Congresso só votará matérias consensuais
Foto: Leo Pinheiro/Valor
O avanço do coronavírus no Brasil alterou a rotina e a pauta do Congresso Nacional. Antes com uma agenda de reformas no horizonte e propostas que exigiriam longos debates, os parlamentares devem agora concentrar tempo e energia para aprovar os projetos do governo para enfrentar a crise na saúde e seus efeitos na economia. Isso tudo num cenário em que os plenários e as salas das comissões não poderão ter aglomerações.
Na avaliação de integrantes da cúpula do Parlamento, a tramitação de propostas de emendas constitucionais fica prejudicada. Isso porque as PECs, como a do pacto federativo, precisam ser aprovadas em dois turnos em cada Casa do Congresso e com quórum qualificado. A privatização da Eletrobras também não sobreviveria num ambiente de fácil obstrução, acreditam. A proposta de autonomia do Banco Central também deve ficar para depois do enfrentamento da crise.

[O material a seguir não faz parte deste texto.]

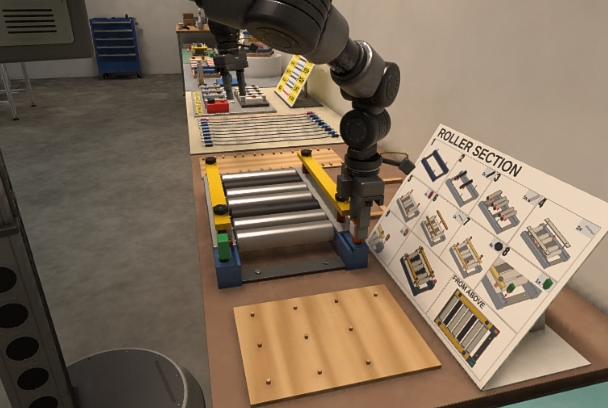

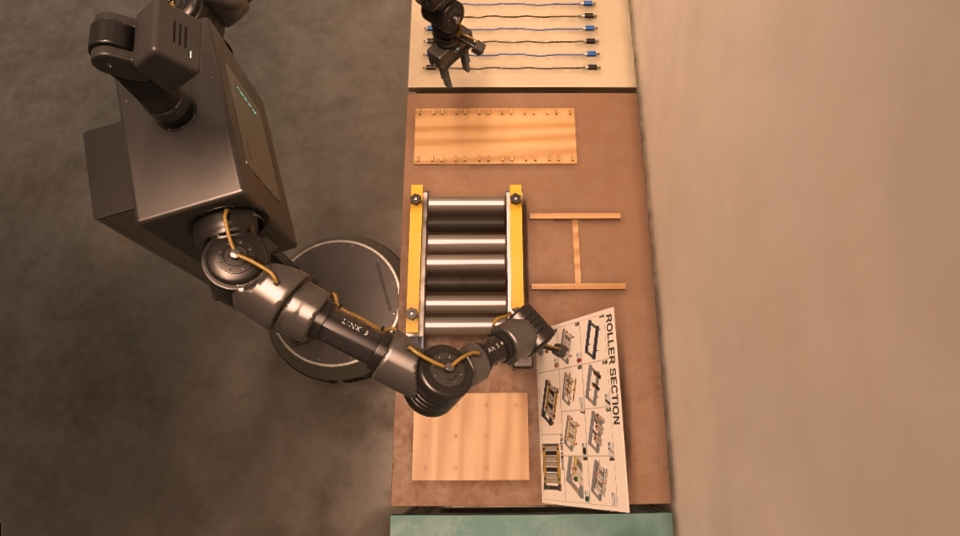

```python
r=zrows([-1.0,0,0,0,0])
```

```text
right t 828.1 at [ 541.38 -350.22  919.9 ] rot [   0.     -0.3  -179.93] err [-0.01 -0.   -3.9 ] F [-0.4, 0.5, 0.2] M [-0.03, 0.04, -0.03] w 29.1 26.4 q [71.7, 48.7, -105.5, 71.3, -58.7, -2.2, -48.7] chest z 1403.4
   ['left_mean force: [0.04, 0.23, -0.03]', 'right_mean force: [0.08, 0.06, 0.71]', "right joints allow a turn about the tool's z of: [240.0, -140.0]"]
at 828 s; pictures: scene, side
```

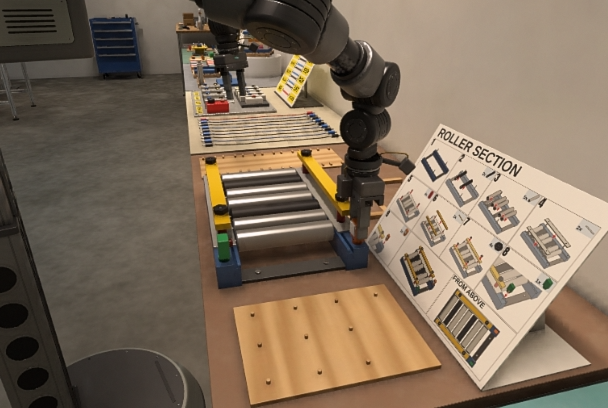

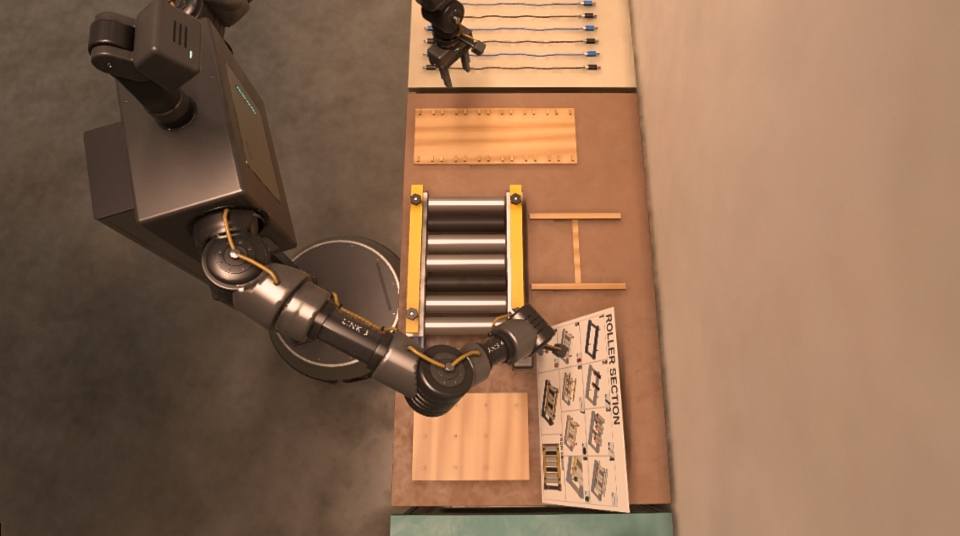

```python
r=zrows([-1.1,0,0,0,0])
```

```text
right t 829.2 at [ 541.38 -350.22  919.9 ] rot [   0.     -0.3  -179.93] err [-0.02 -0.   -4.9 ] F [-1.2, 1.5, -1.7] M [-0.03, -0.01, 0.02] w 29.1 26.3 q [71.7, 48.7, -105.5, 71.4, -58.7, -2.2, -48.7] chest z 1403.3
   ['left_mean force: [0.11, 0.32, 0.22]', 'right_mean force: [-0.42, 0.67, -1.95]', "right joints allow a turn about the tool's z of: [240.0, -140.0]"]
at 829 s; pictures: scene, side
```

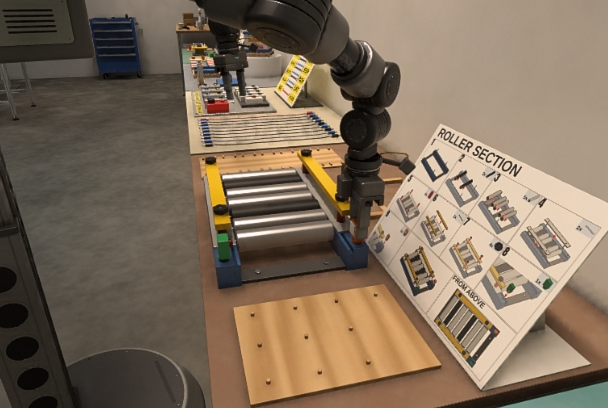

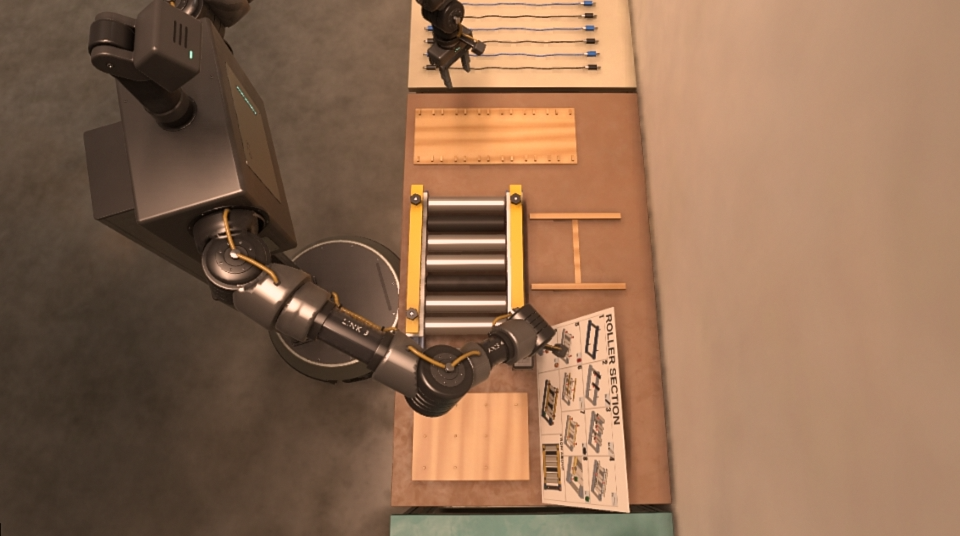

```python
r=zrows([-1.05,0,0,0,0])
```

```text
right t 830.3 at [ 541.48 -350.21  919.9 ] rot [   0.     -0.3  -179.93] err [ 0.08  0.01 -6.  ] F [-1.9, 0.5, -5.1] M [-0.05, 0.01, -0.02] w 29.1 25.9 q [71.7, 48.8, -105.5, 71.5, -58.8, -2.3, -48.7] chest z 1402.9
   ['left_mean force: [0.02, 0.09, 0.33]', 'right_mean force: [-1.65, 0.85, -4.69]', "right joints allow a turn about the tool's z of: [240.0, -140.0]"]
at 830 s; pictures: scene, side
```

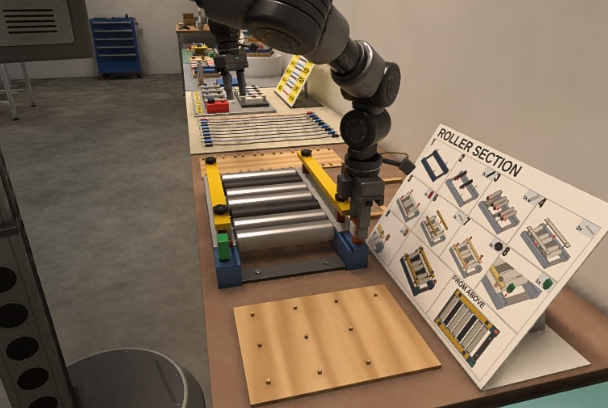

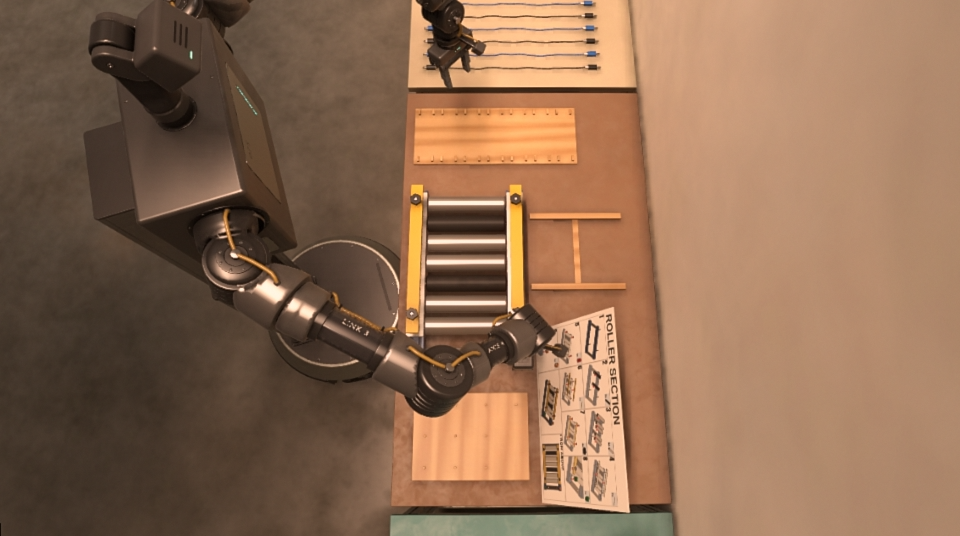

Ontem, o presidente da Câmara dos Deputados, Rodrigo Maia (DEM-RJ), encaminhou áudio a parlamentares reforçando que os trabalhos serão mantidos, explicando que uma eventual suspensão assustaria ainda mais a sociedade.
“É claro que a gente não vai fazer sessão com 300 deputados no plenário. A gente só vai ao plenário se tiver acordo para votar matérias relacionadas ao coronavírus. Mas eu acho que o Parlamento não estar funcionando, neste momento onde ele é parte da solução, a sociedade vai ficar mais assustada ainda”, disse.
A ideia do presidente da Câmara é que apenas pautas de consenso sejam analisadas no plenário, após a realização de acordos costurados em reuniões com poucos participantes ou até mesmo em conversas por aplicativos de mensagens. Nos bastidores, Maia e Alcolumbre avaliam também criar um instrumento que permita que as votações ocorram de forma remota, para evitar “aglomerações” no plenário das Casas.
Há a expectativa de que a medida provisória que libera R$ 5,1 bilhões para o combate ao coronavírus seja analisada já nesta terça-feira pela Comissão Mista de Orçamento CMO). Segundo fontes, o objetivo é concluir a apreciação nas duas Casas ainda nesta semana. Relator da proposta, o líder do governo no Congresso, senador Eduardo Gomes (MDB-TO), não deve fazer alterações no texto para evitar uma tramitação arrastada.
Ao Valor, Maia reconheceu que a agenda econômica deve ficar em segundo plano até que as propostas emergenciais sejam votadas. “Eu sei que a gente garantir a aprovação da PEC emergencial até o fim do ano é fundamental. Eu não sei se aprová-la hoje é fundamental, já que é muito mais importante garantir recursos e que governo garanta junto com os Estados e municípios a estrutura de saúde pública para que a gente não [tenha] uma letalidade alta por falta de leitos”, disse.
Maia pondera que a agenda econômica, após a crise do coronavírus ser superada, voltará a ser encarada com prioridade. “Temos uma sinalização importante de que até o final do ano, depois de superado esse tempo de crise, vamos fazer todos os esforços para aprovar a PEC Emergencial, a autonomia do BC [Banco Central], a Lei de Falências. Nós não saímos da nossa agenda. Apenas estamos priorizando aquilo que todos os outros países estão priorizando: as soluções de curto prazo”, destacou.
Para ele, se a autonomia do Banco Central já tivesse sido aprovada, ela não garantiria necessariamente, neste momento de crise, a tranquilidade desejada pelos investidores.
“A autonomia do BC garante tranquilidade de médio e longo prazos para o investidor. Não é essa tranquilidade apenas que a gente precisa dar hoje. A gente precisa garantir a redução do pânico das pessoas no curto prazo”, disse. “Se você perguntar se a aprovação até o final do ano é uma boa sinalização, quando os mercados do mundo estiverem mais calmos, com certeza é. Hoje, eu não sei se ela é a matéria mais importante a ser votada”, avalia Maia.
Ele lembrou que a reforma tributária está avançada e relativizou eventuais atrasos na tramitação da proposta em função da priorização da agenda de combate ao vírus. “A gente ia votar em maio, agora vai votar em junho. Não é mais relevante isso. Estamos tratando de algo para 10, 20, 30 anos. Não são 30 ou 40 dias que vão mudar o nosso eixo de trabalho.”
Na avaliação dele, as pautas mais polêmicas devem ficar de lado enquanto a crise não é superada. “A pauta da questão do Orçamento impositivo, acho que é uma não pauta, porque ela não tem o impacto que tentaram vender para desgastar o Parlamento. É irrelevante hoje”, disse o presidente da Câmara.